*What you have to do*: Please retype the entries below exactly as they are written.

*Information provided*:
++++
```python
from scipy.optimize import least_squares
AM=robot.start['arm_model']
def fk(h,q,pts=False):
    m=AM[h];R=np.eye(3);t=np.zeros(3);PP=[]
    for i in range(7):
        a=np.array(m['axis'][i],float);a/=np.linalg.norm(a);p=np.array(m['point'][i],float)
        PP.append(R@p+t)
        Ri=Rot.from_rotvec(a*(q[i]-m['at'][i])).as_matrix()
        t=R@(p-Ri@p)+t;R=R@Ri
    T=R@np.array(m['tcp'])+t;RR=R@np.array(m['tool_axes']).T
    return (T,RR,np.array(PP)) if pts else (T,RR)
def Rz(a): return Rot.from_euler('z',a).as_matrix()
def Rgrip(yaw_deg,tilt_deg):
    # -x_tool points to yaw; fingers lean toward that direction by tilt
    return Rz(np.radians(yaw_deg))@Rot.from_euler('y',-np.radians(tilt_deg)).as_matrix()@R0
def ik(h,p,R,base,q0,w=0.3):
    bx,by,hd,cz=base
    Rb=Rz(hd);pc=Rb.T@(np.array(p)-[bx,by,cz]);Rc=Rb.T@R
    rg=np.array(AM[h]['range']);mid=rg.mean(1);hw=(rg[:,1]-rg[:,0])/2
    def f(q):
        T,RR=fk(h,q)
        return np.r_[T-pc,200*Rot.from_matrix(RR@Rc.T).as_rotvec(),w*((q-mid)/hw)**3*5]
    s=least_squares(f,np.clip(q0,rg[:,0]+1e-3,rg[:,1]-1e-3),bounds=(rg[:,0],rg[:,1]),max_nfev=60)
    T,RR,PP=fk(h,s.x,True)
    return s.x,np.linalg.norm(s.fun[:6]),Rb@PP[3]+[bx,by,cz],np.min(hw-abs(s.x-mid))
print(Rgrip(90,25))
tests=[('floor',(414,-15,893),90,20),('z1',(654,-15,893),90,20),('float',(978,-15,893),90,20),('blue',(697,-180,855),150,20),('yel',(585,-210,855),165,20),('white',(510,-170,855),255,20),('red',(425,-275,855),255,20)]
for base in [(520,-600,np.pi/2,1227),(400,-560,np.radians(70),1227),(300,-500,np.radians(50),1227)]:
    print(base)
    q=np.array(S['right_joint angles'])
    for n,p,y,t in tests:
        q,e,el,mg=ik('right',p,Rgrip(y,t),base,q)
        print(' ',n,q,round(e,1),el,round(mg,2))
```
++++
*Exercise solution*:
```python
from scipy.optimize import least_squares
AM=robot.start['arm_model']
def fk(h,q,pts=False):
    m=AM[h];R=np.eye(3);t=np.zeros(3);PP=[]
    for i in range(7):
        a=np.array(m['axis'][i],float);a/=np.linalg.norm(a);p=np.array(m['point'][i],float)
        PP.append(R@p+t)
        Ri=Rot.from_rotvec(a*(q[i]-m['at'][i])).as_matrix()
        t=R@(p-Ri@p)+t;R=R@Ri
    T=R@np.array(m['tcp'])+t;RR=R@np.array(m['tool_axes']).T
    return (T,RR,np.array(PP)) if pts else (T,RR)
def Rz(a): return Rot.from_euler('z',a).as_matrix()
def Rgrip(yaw_deg,tilt_deg):
    # -x_tool points to yaw; fingers lean toward that direction by tilt
    return Rz(np.radians(yaw_deg))@Rot.from_euler('y',-np.radians(tilt_deg)).as_matrix()@R0
def ik(h,p,R,base,q0,w=0.3):
    bx,by,hd,cz=base
    Rb=Rz(hd);pc=Rb.T@(np.array(p)-[bx,by,cz]);Rc=Rb.T@R
    rg=np.array(AM[h]['range']);mid=rg.mean(1);hw=(rg[:,1]-rg[:,0])/2
    def f(q):
        T,RR=fk(h,q)
        return np.r_[T-pc,200*Rot.from_matrix(RR@Rc.T).as_rotvec(),w*((q-mid)/hw)**3*5]
    s=least_squares(f,np.clip(q0,rg[:,0]+1e-3,rg[:,1]-1e-3),bounds=(rg[:,0],rg[:,1]),max_nfev=60)
    T,RR,PP=fk(h,s.x,True)
    return s.x,np.linalg.norm(s.fun[:6]),Rb@PP[3]+[bx,by,cz],np.min(hw-abs(s.x-mid))
print(Rgrip(90,25))
tests=[('floor',(414,-15,893),90,20),('z1',(654,-15,893),90,20),('float',(978,-15,893),90,20),('blue',(697,-180,855),150,20),('yel',(585,-210,855),165,20),('white',(510,-170,855),255,20),('red',(425,-275,855),255,20)]
for base in [(520,-600,np.pi/2,1227),(400,-560,np.radians(70),1227),(300,-500,np.radians(50),1227)]:
    print(base)
    q=np.array(S['right_joint angles'])
    for n,p,y,t in tests:
        q,e,el,mg=ik('right',p,Rgrip(y,t),base,q)
        print(' ',n,q,round(e,1),el,round(mg,2))
```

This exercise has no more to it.